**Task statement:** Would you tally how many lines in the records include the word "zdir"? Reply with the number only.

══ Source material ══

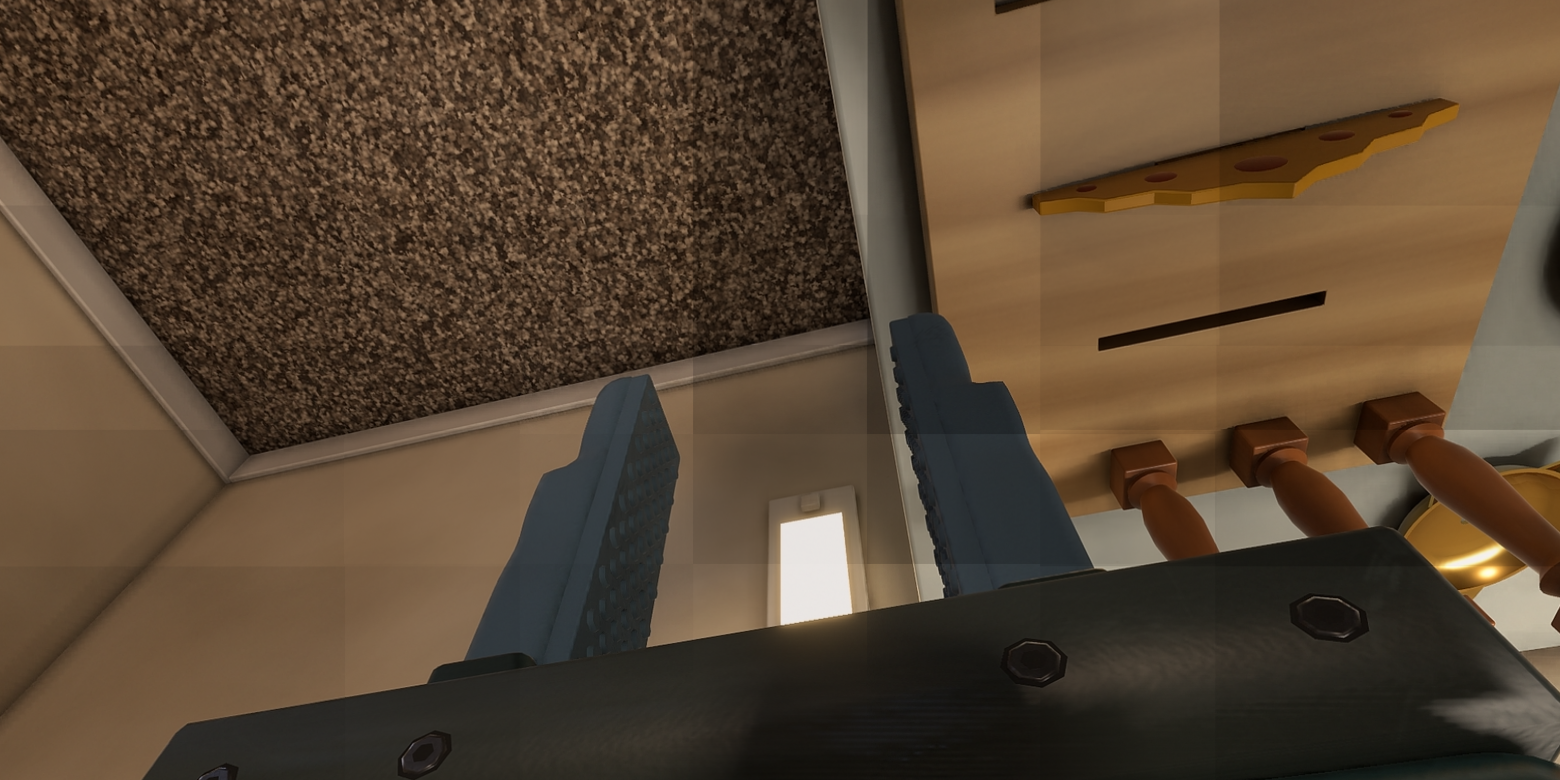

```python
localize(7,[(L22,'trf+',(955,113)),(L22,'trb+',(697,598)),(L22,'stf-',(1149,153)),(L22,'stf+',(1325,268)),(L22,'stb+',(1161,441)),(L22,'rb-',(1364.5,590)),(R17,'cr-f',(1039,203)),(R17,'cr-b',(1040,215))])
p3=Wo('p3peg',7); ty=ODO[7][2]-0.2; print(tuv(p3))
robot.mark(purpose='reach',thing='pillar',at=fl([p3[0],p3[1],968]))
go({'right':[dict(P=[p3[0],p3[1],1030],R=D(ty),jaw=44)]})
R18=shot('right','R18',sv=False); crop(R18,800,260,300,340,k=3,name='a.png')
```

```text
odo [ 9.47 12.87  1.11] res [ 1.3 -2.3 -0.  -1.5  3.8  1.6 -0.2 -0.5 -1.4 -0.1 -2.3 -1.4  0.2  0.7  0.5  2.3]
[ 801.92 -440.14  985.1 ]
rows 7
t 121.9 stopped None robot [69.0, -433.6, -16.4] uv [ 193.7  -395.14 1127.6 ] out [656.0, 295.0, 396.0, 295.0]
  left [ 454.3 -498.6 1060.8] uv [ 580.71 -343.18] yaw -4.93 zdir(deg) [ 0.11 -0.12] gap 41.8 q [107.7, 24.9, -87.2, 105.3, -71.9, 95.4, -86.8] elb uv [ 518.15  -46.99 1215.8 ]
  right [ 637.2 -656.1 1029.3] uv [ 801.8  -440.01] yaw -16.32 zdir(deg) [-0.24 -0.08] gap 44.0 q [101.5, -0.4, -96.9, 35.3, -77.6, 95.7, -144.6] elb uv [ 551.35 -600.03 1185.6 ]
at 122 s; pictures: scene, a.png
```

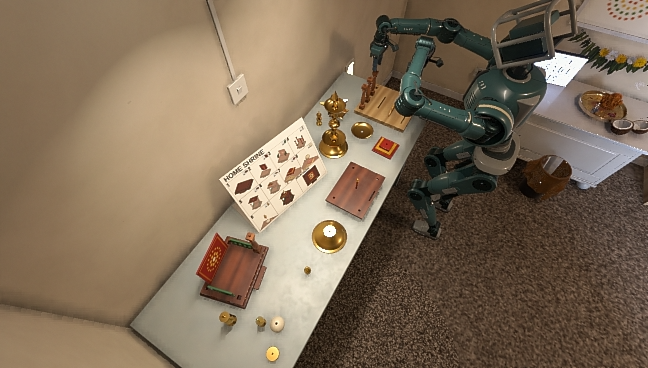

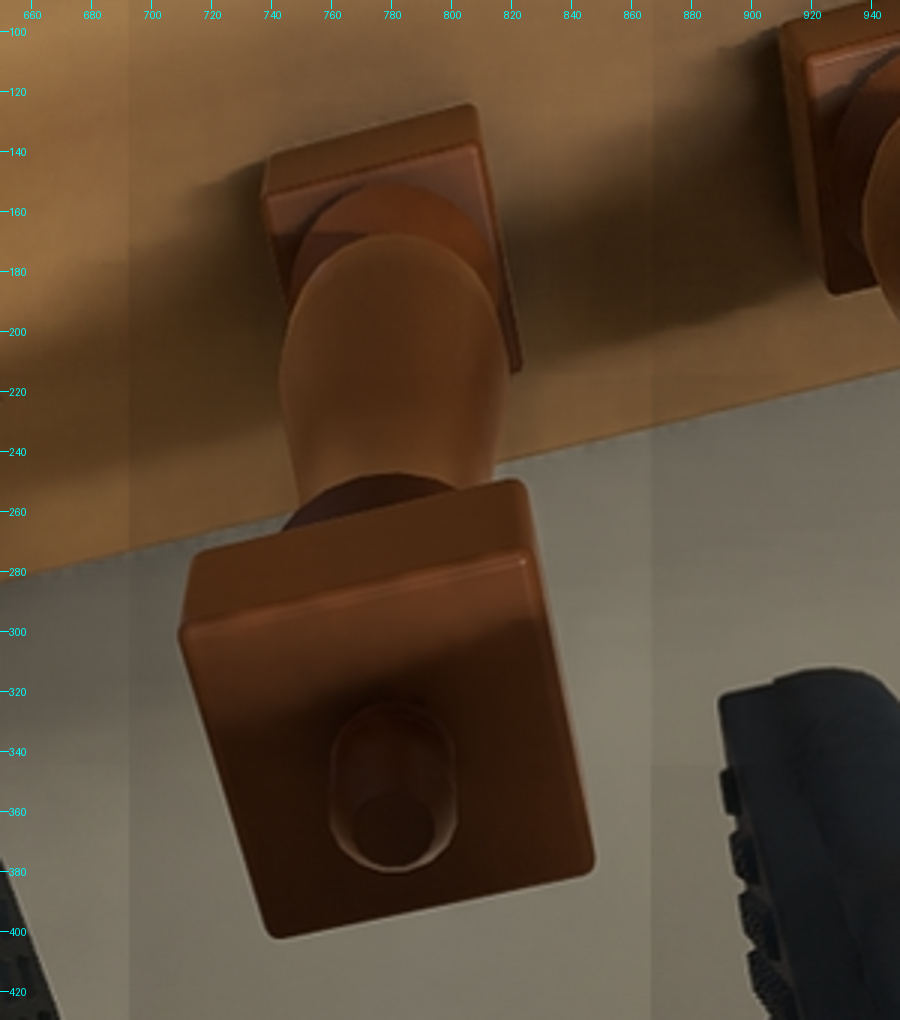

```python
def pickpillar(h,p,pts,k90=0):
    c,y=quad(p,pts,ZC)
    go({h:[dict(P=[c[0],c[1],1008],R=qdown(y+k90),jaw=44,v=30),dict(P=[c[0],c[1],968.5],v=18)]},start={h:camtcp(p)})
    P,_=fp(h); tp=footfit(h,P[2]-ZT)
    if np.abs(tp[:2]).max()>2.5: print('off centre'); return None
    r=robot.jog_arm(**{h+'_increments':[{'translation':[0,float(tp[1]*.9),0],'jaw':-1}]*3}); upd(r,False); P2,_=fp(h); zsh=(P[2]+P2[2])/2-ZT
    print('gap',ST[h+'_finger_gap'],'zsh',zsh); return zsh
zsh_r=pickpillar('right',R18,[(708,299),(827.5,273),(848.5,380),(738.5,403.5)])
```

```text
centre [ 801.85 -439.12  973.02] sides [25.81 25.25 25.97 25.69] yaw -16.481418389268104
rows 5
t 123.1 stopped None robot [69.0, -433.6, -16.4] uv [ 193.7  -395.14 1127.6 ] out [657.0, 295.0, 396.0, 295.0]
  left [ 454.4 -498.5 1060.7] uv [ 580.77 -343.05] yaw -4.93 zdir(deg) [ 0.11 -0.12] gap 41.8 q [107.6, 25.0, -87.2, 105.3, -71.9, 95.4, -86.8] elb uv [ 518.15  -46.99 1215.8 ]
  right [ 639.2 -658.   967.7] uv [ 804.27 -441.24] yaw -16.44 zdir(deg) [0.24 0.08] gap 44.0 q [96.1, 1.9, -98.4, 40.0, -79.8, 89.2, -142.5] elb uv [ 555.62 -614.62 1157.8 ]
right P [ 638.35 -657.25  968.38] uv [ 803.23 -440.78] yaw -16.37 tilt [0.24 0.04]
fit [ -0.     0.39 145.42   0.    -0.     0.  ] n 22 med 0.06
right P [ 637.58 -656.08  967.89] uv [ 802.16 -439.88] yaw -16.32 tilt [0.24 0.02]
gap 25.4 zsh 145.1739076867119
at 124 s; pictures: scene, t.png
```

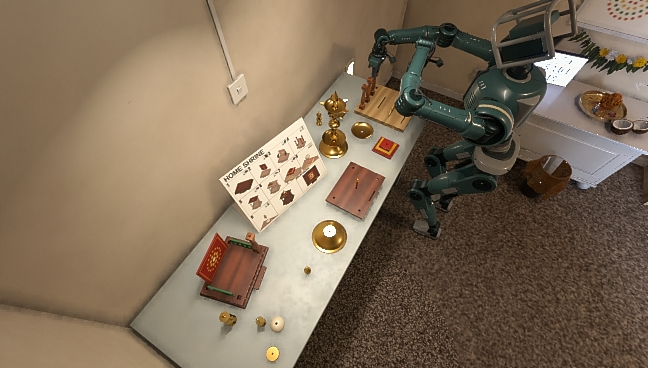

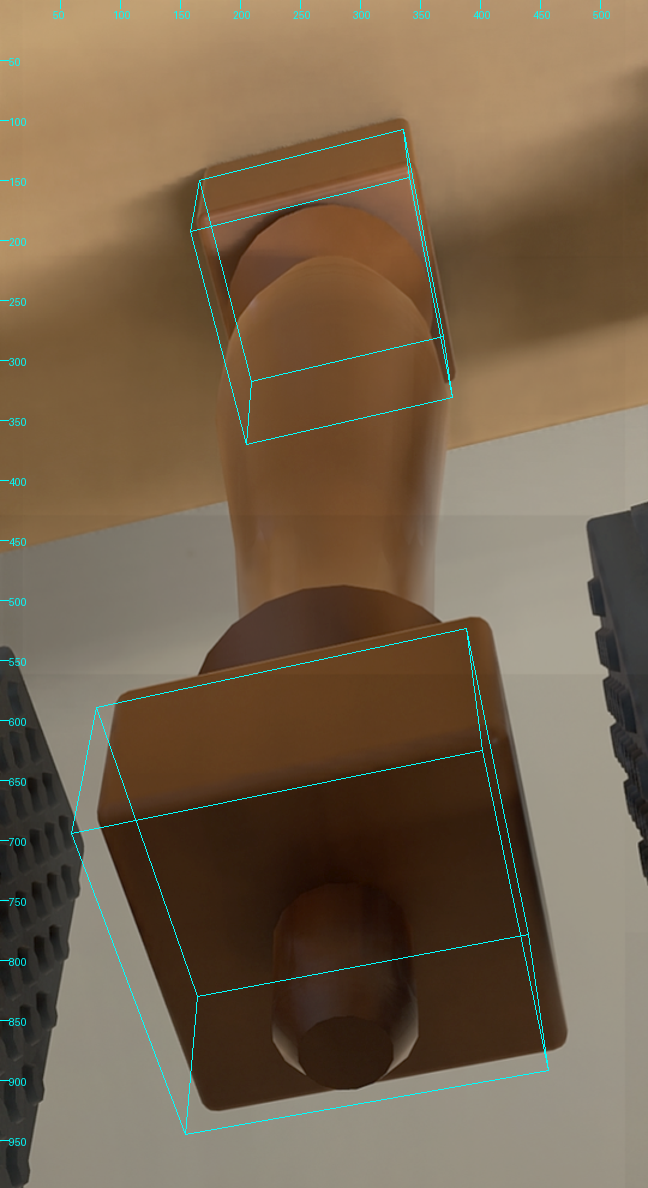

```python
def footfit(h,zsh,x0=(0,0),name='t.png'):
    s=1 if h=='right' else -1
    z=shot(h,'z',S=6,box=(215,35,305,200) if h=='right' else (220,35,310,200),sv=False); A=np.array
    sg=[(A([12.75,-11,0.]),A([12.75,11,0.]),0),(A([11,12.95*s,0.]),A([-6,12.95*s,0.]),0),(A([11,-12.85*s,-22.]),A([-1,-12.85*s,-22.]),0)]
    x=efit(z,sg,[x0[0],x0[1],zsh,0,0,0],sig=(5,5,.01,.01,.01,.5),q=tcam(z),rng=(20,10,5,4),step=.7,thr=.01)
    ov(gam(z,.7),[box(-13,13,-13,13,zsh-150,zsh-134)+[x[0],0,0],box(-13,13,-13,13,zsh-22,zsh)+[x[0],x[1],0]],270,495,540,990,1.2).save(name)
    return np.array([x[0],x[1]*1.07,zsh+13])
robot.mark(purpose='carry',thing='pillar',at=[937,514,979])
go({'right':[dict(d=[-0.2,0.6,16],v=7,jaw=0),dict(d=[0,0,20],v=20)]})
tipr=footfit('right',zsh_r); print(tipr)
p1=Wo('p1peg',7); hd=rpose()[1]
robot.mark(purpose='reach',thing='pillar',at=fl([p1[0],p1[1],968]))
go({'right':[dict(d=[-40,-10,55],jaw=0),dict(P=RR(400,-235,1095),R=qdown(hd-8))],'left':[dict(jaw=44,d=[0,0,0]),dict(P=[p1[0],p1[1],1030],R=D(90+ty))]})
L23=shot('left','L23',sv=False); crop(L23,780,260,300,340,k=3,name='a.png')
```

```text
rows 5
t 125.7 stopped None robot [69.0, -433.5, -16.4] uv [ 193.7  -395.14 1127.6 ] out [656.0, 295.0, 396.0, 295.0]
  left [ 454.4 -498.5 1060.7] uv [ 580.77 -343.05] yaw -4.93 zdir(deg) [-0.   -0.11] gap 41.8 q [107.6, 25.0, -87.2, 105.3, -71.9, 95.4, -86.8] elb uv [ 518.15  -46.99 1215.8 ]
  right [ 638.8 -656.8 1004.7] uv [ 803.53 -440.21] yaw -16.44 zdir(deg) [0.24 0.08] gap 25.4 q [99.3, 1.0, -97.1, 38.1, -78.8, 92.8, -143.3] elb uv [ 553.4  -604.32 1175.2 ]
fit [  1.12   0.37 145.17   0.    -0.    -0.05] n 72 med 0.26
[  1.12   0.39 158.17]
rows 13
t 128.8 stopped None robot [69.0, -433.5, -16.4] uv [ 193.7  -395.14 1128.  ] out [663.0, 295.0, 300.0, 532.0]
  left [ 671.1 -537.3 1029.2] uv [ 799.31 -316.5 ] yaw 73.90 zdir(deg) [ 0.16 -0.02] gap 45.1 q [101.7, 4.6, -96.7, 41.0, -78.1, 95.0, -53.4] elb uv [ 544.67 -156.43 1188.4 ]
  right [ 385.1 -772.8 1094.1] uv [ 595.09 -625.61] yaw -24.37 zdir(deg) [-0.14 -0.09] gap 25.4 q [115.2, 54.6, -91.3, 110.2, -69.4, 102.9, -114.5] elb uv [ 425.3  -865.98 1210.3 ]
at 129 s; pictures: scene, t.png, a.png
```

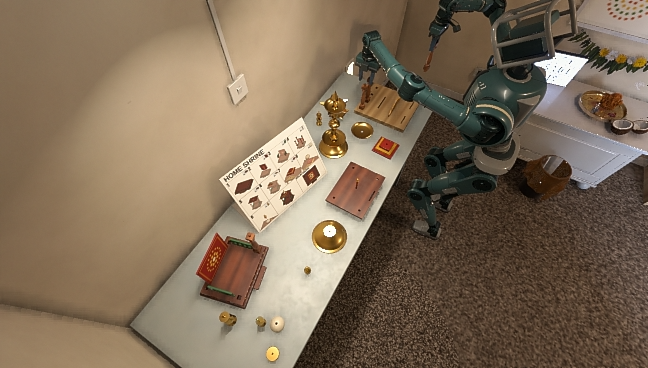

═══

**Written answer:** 8